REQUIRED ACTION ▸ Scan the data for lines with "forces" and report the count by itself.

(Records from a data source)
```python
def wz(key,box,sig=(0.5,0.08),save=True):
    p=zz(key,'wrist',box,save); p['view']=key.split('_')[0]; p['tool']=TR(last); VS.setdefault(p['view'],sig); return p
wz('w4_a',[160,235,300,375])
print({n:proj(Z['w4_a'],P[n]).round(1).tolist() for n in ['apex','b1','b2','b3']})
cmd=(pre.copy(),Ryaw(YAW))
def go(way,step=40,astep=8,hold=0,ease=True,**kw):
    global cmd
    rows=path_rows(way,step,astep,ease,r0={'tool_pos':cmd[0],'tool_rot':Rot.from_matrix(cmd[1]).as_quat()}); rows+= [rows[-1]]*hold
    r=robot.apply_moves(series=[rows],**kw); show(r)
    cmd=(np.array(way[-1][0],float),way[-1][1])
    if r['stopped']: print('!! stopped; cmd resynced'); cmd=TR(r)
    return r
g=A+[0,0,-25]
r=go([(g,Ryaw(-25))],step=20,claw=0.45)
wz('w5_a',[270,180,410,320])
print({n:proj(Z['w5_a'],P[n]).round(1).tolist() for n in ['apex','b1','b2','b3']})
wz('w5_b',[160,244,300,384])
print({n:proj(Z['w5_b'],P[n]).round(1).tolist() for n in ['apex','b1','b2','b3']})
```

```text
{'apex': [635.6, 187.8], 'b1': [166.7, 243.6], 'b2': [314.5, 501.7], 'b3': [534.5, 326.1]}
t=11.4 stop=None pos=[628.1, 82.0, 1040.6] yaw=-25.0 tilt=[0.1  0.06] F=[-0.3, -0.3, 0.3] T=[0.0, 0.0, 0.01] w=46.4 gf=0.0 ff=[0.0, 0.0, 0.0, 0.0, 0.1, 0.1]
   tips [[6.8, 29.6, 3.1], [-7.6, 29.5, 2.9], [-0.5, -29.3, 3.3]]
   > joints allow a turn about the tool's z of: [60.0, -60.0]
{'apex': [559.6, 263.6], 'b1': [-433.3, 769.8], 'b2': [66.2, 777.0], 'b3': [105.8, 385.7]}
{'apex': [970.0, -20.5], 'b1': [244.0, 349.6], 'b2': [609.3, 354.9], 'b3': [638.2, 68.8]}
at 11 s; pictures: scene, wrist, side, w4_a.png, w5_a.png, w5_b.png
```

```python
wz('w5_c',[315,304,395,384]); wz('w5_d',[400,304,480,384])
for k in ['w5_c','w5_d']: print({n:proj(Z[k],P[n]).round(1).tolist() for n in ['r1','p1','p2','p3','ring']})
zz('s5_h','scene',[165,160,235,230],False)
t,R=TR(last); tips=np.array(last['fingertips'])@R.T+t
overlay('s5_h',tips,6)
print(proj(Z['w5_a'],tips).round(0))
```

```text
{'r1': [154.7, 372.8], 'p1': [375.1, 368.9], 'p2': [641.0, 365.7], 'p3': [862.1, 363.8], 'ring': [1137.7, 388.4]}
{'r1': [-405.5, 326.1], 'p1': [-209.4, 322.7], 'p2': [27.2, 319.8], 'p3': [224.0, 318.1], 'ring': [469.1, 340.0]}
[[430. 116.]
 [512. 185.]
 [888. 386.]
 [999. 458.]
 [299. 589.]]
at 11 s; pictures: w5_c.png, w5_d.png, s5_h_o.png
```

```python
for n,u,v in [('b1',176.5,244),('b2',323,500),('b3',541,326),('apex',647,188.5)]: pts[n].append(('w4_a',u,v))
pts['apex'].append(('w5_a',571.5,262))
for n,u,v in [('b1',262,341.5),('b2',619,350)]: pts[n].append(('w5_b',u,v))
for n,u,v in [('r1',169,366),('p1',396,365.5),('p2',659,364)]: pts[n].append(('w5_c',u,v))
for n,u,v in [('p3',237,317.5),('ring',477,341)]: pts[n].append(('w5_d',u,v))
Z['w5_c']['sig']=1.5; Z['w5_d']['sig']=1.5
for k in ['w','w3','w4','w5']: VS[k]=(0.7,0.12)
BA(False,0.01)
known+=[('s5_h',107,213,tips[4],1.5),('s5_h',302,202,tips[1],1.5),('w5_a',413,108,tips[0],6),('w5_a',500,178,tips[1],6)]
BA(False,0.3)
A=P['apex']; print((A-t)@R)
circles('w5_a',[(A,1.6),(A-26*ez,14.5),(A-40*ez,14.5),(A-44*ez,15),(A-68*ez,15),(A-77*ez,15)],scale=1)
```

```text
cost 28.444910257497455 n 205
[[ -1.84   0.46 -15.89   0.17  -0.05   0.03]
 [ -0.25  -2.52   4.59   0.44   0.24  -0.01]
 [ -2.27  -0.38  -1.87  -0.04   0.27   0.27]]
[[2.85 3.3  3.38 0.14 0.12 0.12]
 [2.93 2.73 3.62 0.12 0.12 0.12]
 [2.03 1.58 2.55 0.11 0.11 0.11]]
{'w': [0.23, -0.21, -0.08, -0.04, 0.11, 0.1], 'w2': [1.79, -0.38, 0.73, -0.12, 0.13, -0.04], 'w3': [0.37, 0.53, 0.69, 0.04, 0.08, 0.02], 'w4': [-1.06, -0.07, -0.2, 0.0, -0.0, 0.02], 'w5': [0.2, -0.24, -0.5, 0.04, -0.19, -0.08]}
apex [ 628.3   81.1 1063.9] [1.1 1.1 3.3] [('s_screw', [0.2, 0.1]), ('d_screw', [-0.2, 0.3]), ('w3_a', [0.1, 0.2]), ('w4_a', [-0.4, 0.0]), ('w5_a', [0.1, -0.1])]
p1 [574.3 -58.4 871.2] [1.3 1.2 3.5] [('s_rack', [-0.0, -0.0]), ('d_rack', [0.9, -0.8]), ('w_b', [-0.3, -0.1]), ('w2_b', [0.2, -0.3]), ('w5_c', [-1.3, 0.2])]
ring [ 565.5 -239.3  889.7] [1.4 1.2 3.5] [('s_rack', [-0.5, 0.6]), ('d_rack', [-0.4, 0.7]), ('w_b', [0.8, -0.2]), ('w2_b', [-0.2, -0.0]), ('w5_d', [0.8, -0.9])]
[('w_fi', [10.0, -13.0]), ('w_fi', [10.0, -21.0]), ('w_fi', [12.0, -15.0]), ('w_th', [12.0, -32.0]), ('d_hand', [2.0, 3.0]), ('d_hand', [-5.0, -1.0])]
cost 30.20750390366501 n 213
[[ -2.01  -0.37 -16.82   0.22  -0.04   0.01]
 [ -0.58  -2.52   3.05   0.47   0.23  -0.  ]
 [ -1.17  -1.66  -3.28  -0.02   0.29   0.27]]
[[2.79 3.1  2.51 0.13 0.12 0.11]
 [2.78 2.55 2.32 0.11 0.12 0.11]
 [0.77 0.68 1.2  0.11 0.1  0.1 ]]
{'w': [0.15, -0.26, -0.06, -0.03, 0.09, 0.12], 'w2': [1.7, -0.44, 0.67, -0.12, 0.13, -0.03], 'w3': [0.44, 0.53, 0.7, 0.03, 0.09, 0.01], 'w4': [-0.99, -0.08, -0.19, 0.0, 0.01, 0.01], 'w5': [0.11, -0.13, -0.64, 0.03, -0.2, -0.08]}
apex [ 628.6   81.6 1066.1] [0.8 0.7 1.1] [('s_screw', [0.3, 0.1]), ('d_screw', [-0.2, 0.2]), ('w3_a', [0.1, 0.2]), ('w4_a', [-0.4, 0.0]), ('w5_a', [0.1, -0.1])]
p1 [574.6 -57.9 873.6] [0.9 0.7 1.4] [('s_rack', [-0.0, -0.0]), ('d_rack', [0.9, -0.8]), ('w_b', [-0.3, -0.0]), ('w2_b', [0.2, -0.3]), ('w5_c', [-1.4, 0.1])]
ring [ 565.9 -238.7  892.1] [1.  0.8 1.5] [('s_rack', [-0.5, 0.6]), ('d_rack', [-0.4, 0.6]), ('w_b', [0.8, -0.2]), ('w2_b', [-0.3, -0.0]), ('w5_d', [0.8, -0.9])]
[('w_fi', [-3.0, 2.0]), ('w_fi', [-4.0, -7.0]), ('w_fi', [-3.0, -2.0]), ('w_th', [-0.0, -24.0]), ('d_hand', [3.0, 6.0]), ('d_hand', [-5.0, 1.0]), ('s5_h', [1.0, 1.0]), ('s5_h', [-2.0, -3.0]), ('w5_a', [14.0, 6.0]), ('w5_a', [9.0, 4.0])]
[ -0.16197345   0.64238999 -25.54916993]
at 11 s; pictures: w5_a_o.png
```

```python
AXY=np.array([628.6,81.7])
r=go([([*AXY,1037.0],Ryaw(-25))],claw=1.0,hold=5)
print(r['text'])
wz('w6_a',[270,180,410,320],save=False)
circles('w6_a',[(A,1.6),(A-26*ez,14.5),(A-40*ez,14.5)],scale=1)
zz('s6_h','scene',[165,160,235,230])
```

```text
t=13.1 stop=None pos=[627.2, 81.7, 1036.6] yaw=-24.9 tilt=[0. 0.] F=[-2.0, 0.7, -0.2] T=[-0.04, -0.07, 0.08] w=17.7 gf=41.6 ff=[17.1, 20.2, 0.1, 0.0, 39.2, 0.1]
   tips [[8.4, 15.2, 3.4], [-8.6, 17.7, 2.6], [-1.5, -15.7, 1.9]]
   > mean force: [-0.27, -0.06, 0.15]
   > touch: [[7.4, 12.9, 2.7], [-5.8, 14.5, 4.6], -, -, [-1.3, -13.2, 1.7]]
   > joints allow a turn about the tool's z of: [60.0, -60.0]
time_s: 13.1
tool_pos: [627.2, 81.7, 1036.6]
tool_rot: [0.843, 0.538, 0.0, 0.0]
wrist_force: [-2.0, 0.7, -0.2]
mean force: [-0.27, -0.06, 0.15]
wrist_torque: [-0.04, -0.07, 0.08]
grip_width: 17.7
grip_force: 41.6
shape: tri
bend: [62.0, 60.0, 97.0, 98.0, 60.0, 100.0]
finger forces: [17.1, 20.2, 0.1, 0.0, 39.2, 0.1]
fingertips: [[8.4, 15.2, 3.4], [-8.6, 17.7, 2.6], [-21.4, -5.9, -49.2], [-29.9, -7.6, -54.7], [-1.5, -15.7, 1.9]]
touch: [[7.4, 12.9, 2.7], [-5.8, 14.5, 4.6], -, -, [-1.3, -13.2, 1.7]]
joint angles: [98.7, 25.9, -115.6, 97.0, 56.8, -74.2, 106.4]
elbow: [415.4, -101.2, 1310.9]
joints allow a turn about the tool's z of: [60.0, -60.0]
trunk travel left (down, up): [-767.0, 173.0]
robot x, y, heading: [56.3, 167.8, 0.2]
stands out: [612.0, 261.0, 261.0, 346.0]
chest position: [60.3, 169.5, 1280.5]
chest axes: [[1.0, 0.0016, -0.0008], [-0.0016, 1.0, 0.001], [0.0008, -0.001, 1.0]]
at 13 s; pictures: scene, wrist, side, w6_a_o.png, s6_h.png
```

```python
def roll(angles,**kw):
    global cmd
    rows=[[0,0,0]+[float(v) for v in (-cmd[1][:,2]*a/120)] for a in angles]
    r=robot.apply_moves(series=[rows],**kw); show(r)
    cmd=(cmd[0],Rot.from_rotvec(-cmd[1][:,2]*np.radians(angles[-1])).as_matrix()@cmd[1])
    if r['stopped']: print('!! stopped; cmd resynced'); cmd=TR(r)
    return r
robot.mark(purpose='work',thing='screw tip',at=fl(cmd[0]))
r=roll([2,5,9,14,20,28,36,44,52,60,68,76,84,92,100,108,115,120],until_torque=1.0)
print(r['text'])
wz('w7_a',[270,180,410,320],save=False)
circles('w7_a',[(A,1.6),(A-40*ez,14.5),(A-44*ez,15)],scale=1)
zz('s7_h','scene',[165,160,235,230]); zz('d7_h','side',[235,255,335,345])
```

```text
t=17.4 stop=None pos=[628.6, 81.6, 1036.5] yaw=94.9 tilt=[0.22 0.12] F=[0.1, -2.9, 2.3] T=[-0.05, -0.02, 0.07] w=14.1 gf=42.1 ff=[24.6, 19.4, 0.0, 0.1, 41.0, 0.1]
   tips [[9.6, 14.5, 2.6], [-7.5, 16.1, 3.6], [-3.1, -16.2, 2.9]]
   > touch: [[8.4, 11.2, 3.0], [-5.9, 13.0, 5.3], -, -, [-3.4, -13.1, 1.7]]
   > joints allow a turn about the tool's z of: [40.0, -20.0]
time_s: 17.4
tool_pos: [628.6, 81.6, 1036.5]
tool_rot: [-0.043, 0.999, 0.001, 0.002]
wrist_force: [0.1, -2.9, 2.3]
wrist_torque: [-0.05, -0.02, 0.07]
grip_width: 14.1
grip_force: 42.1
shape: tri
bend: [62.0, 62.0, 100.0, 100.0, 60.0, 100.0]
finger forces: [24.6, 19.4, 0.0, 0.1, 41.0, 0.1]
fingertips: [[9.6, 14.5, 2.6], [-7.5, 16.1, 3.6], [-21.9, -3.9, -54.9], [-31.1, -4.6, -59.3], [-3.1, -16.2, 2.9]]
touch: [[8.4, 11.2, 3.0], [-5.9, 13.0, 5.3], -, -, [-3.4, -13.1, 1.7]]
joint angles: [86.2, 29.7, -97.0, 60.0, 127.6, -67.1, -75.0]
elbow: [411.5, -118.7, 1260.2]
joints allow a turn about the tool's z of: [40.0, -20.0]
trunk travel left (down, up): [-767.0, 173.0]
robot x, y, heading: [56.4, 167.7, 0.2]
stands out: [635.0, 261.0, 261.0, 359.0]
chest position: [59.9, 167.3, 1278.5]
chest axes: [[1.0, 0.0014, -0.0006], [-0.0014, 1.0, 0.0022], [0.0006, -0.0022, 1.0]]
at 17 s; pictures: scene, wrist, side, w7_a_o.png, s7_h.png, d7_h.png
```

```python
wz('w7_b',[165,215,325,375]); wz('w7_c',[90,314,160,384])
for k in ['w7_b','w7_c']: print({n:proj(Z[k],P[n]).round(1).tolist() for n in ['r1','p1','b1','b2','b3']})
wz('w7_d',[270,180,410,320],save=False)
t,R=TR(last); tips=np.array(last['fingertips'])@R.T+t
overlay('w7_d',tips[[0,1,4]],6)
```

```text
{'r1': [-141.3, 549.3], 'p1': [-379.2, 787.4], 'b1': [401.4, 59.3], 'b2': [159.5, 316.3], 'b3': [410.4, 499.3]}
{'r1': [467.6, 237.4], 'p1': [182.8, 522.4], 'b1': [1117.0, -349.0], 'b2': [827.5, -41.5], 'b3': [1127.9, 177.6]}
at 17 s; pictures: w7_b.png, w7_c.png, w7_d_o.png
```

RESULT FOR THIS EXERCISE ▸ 2